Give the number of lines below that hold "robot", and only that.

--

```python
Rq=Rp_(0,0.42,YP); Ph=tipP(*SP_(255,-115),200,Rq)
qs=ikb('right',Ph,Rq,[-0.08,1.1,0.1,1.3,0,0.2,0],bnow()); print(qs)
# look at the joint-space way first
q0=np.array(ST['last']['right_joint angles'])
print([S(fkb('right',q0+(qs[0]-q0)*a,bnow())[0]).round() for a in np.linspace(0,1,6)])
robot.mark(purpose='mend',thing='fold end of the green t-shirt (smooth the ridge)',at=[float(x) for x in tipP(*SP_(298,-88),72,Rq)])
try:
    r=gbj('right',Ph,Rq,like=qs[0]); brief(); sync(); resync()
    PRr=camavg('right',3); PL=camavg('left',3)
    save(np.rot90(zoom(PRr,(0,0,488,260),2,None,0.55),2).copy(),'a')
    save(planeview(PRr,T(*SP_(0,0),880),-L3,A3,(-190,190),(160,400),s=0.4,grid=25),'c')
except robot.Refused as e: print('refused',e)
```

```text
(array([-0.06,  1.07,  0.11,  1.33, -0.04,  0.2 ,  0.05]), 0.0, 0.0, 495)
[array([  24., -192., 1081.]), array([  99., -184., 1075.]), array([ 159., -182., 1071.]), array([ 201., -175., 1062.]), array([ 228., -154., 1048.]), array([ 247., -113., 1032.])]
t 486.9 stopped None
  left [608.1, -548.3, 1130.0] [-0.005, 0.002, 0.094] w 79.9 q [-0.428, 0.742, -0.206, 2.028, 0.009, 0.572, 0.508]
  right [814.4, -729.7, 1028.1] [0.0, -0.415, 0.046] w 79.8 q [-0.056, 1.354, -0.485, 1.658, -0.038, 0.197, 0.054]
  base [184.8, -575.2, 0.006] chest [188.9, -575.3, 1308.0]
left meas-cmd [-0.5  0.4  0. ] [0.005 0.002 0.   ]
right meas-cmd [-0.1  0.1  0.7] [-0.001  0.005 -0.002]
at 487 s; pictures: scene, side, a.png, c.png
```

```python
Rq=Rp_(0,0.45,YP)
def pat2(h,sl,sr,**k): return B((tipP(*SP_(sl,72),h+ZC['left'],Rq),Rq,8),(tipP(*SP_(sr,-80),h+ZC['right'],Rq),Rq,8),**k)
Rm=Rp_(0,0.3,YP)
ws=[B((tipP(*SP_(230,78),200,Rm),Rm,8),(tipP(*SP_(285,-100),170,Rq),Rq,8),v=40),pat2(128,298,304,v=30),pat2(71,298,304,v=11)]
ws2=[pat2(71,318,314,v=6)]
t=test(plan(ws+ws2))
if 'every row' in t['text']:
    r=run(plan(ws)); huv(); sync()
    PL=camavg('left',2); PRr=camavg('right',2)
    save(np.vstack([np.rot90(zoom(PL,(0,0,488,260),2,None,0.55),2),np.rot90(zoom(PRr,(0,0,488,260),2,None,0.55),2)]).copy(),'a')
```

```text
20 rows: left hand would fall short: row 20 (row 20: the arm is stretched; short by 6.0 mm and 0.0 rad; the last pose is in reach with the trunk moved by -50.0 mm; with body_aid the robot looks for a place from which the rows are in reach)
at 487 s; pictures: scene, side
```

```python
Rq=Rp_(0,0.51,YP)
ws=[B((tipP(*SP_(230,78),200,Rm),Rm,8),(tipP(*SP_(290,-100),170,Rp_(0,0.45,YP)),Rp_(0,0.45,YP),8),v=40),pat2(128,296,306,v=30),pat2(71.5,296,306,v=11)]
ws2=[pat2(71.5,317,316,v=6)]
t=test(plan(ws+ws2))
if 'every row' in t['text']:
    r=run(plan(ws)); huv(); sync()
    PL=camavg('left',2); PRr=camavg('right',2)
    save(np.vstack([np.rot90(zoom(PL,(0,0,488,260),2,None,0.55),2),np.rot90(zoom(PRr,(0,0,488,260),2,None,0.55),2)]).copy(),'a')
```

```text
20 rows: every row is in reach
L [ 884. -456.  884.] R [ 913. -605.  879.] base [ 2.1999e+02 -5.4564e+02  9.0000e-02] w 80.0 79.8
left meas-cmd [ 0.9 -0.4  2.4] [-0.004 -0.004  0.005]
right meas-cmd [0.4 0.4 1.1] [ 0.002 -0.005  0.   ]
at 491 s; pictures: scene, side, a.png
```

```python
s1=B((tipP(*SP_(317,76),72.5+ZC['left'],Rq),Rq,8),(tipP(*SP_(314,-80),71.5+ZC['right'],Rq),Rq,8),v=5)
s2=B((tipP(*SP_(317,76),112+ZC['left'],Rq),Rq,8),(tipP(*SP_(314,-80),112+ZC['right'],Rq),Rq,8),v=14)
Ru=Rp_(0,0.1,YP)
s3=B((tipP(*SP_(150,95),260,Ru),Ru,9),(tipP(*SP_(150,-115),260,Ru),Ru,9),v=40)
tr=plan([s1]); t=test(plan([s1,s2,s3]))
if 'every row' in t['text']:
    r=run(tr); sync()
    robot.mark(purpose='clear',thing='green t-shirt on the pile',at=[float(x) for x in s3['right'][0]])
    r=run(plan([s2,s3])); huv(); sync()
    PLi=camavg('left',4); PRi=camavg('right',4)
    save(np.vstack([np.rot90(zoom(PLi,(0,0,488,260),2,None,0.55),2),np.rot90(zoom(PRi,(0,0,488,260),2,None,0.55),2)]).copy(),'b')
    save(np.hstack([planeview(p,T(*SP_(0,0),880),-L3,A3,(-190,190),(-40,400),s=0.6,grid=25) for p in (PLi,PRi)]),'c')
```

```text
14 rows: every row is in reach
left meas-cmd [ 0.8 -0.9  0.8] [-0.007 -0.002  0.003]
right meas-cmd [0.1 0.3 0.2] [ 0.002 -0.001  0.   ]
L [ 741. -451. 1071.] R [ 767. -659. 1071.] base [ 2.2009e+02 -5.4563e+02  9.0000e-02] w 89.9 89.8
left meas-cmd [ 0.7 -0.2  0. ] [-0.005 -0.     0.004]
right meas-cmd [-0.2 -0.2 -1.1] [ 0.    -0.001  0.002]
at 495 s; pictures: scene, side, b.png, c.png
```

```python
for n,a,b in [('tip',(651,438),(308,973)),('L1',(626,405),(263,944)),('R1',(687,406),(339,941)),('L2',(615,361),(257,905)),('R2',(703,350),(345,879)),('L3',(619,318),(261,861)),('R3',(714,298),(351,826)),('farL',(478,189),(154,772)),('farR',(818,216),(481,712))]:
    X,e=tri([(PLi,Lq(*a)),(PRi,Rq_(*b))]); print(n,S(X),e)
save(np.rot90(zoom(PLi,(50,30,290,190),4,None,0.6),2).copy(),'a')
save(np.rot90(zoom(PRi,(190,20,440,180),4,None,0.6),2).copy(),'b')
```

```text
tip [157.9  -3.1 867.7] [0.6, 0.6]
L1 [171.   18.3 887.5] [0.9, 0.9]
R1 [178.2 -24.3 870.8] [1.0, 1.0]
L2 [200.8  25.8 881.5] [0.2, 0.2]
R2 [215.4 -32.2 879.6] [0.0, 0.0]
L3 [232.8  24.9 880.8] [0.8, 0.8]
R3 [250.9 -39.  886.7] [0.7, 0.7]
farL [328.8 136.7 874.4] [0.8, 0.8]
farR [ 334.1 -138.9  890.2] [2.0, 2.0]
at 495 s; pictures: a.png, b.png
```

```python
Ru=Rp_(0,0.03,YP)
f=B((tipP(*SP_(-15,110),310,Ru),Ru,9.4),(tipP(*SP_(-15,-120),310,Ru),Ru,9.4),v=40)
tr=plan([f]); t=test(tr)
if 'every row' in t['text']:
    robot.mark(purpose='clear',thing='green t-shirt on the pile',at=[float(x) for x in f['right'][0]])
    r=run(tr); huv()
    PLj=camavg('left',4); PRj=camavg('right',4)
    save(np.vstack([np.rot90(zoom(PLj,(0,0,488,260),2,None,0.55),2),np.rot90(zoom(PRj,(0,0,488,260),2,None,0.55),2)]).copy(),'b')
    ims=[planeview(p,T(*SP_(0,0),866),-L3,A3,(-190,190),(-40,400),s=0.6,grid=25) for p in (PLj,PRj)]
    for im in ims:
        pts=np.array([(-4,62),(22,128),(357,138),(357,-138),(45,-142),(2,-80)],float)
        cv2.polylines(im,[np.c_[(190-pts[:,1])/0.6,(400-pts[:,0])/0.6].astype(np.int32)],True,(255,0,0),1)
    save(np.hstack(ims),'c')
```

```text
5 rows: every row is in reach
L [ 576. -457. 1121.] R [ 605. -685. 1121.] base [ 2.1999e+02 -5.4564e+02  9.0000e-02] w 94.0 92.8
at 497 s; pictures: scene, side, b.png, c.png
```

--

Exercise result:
5